When she comes through the door this morning Nelly sets to work like only a twenty-two-year-old can. She’s wrung the necks of five chickens, dipped them in boiling water and has all the feathers plucked before I can say my full Christian name three times. By eleven o’clock I got three cast-iron skillets filled with fried chicken. Nelly’s shucked the corn and peeled and sliced all the cucumbers and tomatoes by the time I finish rolling out the dough and putting the cobblers together, two blackberry and two peach. We got to feed a dozen men at noon. Nelly never learned to read nor write, but she is a hard worker, and I am glad for her company. Before Camp begins, Nelly and me will have cann
ed and jarred every vegetable in the fields, made jelly and preserves from all the fruit we can find—peach, grape, blackberry, apple and fig—and put up enough walnuts and pecans to last through winter. She knows where my hands are going before I do.

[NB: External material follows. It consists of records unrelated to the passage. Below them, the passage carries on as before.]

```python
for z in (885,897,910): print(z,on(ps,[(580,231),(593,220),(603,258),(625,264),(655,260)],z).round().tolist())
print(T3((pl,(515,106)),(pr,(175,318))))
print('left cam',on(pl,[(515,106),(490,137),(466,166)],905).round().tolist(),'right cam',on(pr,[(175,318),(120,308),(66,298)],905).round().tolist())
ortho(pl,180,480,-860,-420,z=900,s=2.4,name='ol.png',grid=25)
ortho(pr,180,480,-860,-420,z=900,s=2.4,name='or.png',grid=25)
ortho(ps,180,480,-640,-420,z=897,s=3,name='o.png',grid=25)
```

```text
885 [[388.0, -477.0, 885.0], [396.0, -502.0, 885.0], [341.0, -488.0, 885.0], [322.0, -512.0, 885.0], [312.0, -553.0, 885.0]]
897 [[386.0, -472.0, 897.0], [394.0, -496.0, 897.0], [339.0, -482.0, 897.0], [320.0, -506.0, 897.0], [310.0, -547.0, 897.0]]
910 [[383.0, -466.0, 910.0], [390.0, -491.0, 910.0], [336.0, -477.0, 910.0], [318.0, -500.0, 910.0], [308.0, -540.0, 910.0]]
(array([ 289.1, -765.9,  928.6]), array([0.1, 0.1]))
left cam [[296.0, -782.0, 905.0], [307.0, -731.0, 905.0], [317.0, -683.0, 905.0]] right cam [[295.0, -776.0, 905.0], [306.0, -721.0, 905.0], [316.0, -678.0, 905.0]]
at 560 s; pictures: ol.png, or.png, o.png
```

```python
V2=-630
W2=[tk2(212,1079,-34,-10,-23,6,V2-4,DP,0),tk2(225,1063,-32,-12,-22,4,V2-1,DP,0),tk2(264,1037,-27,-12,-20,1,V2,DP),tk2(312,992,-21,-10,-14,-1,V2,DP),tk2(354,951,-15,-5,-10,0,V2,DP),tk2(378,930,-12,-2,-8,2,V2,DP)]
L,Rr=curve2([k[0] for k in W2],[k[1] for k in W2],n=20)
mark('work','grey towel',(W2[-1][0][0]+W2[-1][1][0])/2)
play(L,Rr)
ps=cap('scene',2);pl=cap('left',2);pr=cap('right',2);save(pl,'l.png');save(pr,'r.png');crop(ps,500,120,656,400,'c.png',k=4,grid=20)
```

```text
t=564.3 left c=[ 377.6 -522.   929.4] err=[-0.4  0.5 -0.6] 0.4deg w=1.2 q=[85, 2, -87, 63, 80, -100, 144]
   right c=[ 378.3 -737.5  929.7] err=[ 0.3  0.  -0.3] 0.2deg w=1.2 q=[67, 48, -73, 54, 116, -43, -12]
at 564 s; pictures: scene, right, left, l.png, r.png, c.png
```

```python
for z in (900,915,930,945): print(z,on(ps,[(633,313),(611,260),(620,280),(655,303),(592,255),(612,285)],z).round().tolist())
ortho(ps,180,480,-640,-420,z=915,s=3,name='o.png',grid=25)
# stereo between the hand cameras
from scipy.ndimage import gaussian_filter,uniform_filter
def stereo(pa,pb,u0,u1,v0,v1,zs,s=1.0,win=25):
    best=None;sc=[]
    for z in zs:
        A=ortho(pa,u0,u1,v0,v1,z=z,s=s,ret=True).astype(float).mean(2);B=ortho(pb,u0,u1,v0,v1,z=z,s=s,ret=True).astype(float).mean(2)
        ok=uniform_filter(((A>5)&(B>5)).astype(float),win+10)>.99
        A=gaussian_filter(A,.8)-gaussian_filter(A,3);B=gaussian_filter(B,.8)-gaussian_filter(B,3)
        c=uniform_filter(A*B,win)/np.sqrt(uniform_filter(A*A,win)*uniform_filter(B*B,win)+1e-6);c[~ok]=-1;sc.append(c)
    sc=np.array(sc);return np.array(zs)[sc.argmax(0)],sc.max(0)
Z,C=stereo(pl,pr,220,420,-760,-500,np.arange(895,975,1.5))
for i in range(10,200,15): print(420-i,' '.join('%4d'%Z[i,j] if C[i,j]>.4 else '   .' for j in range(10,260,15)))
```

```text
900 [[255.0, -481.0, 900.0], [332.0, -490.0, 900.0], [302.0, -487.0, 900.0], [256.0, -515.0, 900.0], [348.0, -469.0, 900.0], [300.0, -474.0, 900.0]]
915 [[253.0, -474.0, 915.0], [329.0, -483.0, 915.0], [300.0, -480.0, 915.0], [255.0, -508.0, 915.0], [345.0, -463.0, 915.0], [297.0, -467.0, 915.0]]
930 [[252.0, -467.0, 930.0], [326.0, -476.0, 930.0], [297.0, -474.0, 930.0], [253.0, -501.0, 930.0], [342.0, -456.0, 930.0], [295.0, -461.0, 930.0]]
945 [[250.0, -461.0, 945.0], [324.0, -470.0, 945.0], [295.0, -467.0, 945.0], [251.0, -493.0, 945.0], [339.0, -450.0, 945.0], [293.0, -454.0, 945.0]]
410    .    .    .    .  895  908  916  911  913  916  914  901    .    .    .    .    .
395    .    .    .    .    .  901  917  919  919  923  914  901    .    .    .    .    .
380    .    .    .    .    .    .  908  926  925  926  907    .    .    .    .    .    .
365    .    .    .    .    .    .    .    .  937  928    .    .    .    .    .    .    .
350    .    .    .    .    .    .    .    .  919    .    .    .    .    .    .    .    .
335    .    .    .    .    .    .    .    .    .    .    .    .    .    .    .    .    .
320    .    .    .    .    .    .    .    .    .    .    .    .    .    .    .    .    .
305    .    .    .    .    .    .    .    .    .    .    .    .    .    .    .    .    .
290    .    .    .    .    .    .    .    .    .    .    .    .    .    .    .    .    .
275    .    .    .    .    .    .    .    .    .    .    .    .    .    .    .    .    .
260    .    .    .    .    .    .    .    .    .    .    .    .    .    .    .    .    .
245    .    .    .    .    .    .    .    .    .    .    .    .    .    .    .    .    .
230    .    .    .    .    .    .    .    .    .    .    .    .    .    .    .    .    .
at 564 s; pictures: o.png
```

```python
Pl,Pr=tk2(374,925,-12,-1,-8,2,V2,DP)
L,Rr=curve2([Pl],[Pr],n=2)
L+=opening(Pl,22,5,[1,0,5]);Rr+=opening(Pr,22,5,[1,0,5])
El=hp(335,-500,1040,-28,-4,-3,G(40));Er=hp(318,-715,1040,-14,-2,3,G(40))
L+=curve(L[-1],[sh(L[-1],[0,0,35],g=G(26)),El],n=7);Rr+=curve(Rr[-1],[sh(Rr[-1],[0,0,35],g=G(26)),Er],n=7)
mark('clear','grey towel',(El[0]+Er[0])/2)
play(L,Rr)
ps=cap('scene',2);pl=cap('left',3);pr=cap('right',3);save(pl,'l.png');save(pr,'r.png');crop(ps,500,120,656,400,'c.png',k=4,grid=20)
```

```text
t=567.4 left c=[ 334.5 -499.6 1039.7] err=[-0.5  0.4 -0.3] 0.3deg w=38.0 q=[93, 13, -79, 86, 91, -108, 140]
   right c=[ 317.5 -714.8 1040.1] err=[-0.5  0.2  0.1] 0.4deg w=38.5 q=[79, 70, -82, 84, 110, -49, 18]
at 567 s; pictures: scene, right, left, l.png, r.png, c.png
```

Nelly is wiping up the flour from the counters, and I’m draining the chicken, when we hear a bang from my room. She looks like a ghost has crawled up behind her.
“It’s nothing,” I tell her, and slip the key from my apron pocket while she goes to set the table.
Inside the room, the slop jar is toppled. Urine and excreta have spilled along the floor and rug aside the bed. The child’s skirt is up. She yanks it down and scoots to the corner, staring at the open window. The curtains are parted. She cries out, “I’ll be good, I’ll be good.”
“Stop that cryin, ain’t nothin’ a mop and bucket can’t fix.”
She does as I say but trembles all over. I walk to the windows to close the curtains and see Mr. Coles walking away from us toward the men who are coming in from the fields. They surround the pump, taking turns washing, three at a time, and part for Mr. Coles as he approaches.
“Put on the whole of God’s armor,” is what Preacher said.
After Mr. Coles bends down to wash his face and hands with the soap I laid out this morning for just such cause, his oldest son, Eddie, hands him a towel. He stands, puts his face to the sky and wipes it dry.
So that ye may stand against the wiles of the devil...
When he finishes with the towel, he lays it around the top of the pump and steps aside, making room for the others.
For we wrestle not with the flesh and blood...
They clamor about to finish so they can get to their meal. The one I have made. These are hungry men.
...but against principalities, against the rulers of darkness in this world.
Mr. Coles looks toward the window where I stand. His eyes fix to mine, and I pull the curtains shut. On the windowsill sits a brand-new shiny nickel.